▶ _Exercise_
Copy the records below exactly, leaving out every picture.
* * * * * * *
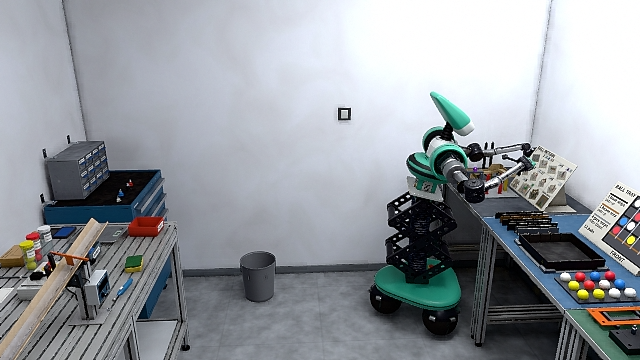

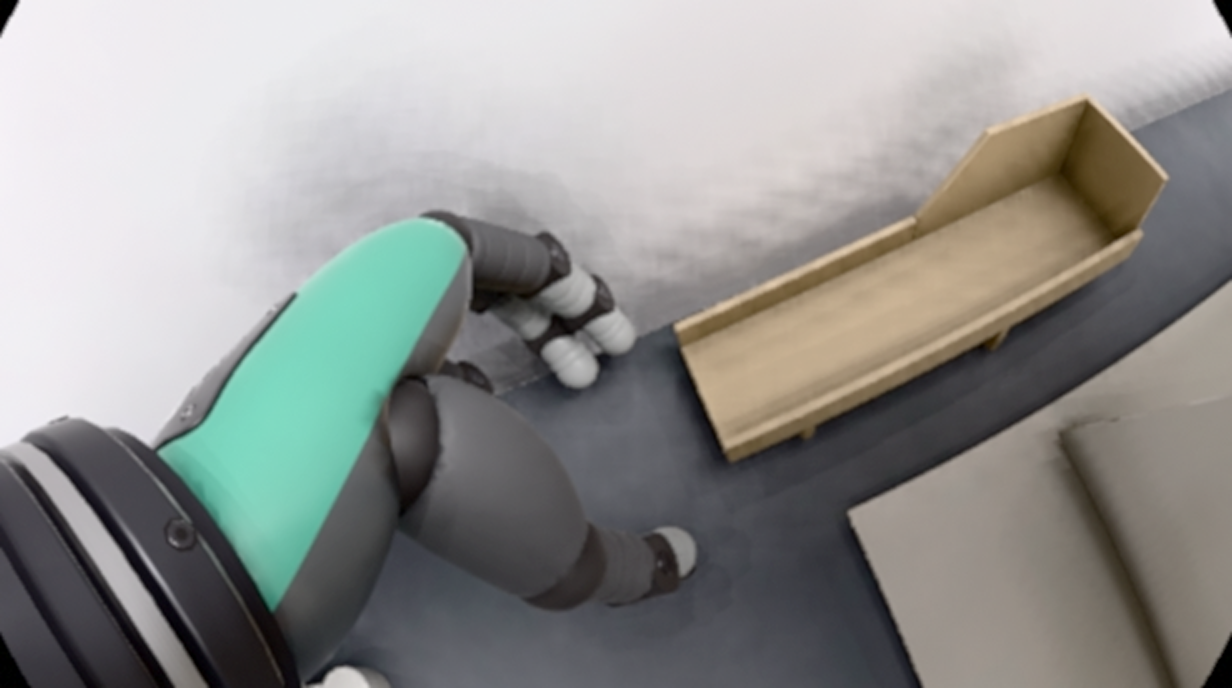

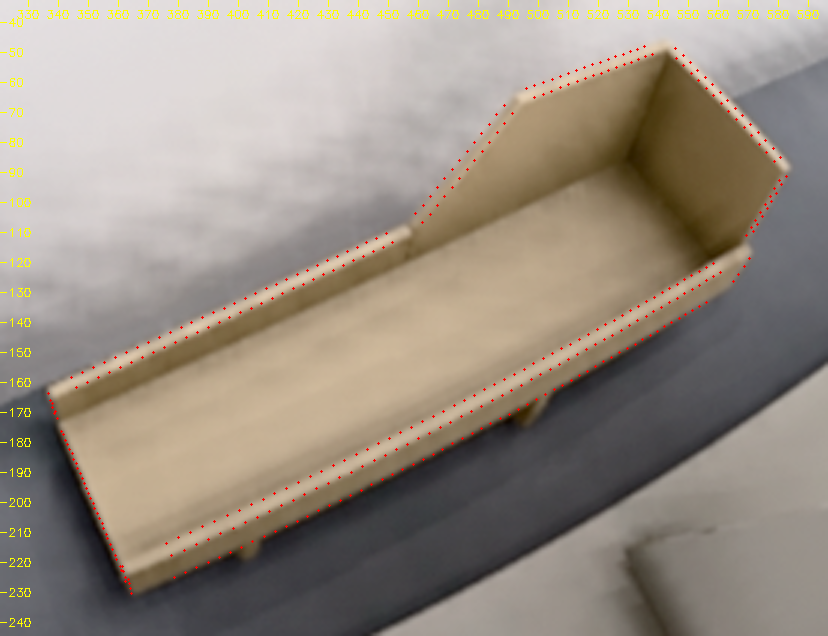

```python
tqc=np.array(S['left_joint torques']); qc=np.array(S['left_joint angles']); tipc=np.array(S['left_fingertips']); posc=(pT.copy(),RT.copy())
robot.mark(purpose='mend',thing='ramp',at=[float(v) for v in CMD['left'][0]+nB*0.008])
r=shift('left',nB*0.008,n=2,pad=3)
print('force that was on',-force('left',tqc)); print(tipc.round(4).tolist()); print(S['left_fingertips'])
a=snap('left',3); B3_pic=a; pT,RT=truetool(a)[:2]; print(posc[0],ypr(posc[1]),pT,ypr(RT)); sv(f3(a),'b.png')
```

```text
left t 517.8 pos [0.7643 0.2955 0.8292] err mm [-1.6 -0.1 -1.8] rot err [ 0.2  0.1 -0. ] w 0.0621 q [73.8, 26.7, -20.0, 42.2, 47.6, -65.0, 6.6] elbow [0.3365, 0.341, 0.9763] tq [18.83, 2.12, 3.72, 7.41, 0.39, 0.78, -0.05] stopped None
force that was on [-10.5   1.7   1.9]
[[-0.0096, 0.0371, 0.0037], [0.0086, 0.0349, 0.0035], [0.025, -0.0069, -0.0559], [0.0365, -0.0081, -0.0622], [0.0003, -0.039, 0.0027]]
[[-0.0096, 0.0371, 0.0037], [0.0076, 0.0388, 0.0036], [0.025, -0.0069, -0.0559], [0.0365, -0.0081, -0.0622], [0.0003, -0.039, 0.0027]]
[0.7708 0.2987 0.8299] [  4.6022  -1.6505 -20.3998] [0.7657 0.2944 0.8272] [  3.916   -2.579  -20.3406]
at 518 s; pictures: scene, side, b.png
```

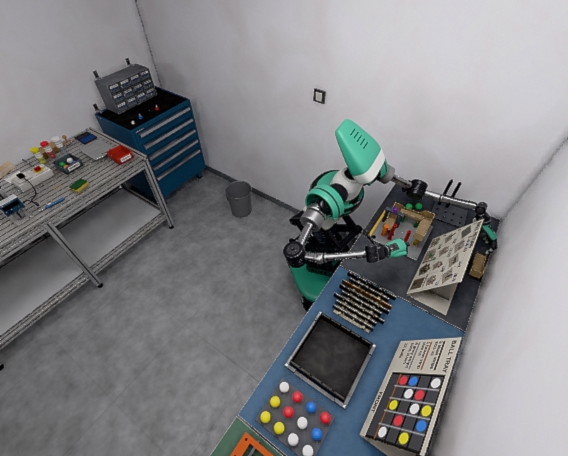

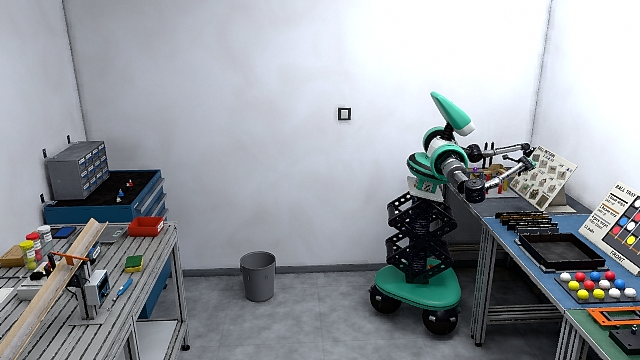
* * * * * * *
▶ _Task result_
```python
tqc=np.array(S['left_joint torques']); qc=np.array(S['left_joint angles']); tipc=np.array(S['left_fingertips']); posc=(pT.copy(),RT.copy())
robot.mark(purpose='mend',thing='ramp',at=[float(v) for v in CMD['left'][0]+nB*0.008])
r=shift('left',nB*0.008,n=2,pad=3)
print('force that was on',-force('left',tqc)); print(tipc.round(4).tolist()); print(S['left_fingertips'])
a=snap('left',3); B3_pic=a; pT,RT=truetool(a)[:2]; print(posc[0],ypr(posc[1]),pT,ypr(RT)); sv(f3(a),'b.png')
```

```text
left t 517.8 pos [0.7643 0.2955 0.8292] err mm [-1.6 -0.1 -1.8] rot err [ 0.2  0.1 -0. ] w 0.0621 q [73.8, 26.7, -20.0, 42.2, 47.6, -65.0, 6.6] elbow [0.3365, 0.341, 0.9763] tq [18.83, 2.12, 3.72, 7.41, 0.39, 0.78, -0.05] stopped None
force that was on [-10.5   1.7   1.9]
[[-0.0096, 0.0371, 0.0037], [0.0086, 0.0349, 0.0035], [0.025, -0.0069, -0.0559], [0.0365, -0.0081, -0.0622], [0.0003, -0.039, 0.0027]]
[[-0.0096, 0.0371, 0.0037], [0.0076, 0.0388, 0.0036], [0.025, -0.0069, -0.0559], [0.0365, -0.0081, -0.0622], [0.0003, -0.039, 0.0027]]
[0.7708 0.2987 0.8299] [  4.6022  -1.6505 -20.3998] [0.7657 0.2944 0.8272] [  3.916   -2.579  -20.3406]
at 518 s; pictures: scene, side, b.png
```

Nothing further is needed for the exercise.